Concernant les artistes et leurs travaux, il est évident que le style des années 40 ne mettra pas tout le monde d'accord. Et pour cause : on n'y faisait pas dans le photo-réalisme. On ne peut cependant que conseiller de faire l'effort d'essayer, en ne s'arrêtant pas à la couverture ou aux premières pages. Aux allergiques qui fuient devant les dessins (ce que l'on peut tout à fait comprendre), on se contentera de dire que nos arrières-petits-enfants n'oseront pas regarder nos Mister Miracle empoussiérés,  jurant que le trait de Mitch Gerads ne ressemble à rien. Les amateurs ne pourront, quant à eux, qu'être ravis.

Il est toutefois nécessaire de signaler quelques bizarreries dans les dialogues, comme lorsqu'un personnage s'exclame : "Je me souviens ! Hitler a dit qu'il voulait forcer la Torche à préparer l'arrivée d'Hitler !". Difficile cependant de savoir si la coquille est due à la traduction ou si elle était présente dès le départ. Mais rien de quoi réellement gêner la lecture.

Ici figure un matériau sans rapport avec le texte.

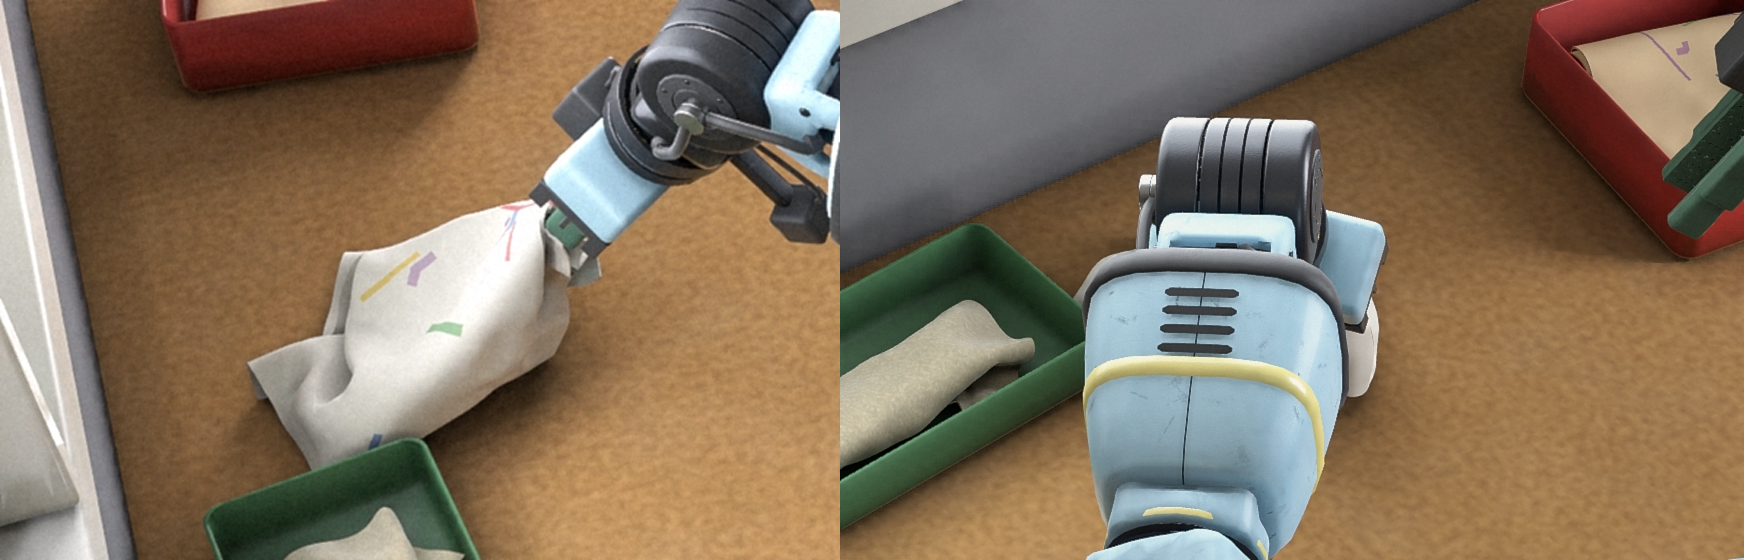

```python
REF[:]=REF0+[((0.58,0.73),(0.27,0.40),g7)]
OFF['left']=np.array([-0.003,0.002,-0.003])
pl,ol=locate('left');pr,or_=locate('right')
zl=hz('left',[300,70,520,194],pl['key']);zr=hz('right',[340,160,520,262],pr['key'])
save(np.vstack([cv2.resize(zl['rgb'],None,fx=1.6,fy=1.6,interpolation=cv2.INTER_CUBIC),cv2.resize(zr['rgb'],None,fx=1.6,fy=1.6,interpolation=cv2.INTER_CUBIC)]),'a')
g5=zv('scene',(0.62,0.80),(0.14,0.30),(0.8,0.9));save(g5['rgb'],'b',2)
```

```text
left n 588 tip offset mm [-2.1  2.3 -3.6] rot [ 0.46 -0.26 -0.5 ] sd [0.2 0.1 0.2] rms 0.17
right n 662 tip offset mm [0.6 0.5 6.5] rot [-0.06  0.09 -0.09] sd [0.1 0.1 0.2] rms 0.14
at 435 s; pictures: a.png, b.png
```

En refermant l'ouvrage, une question se pose : mais à quel public peut-il bien correspondre ? Sans doute trop violent pour les lecteurs les plus jeunes, pas assez profond pour les adultes... De nos jours, il rentre difficilement dans une case. Nous ne sommes plus dans les années 40, encore moins au coeur d'une guerre mondiale. Les comics ont changé. Leur lectorat et ses attentes aussi. Seront donc surtout intéressés les aficionados de l'ancienne école et les nostalgiques des Strange, qui ont connu l'apparition de la nouvelle Torche humaine et le retour en grandes pompes de Namor en lisant les Quatre Fantastiques. Pour les curieux qui ne seraient pas prêts à mettre le prix, on recommandera au moins de le feuilleter s'il n'est pas possible de l'emprunter à quelqu'un.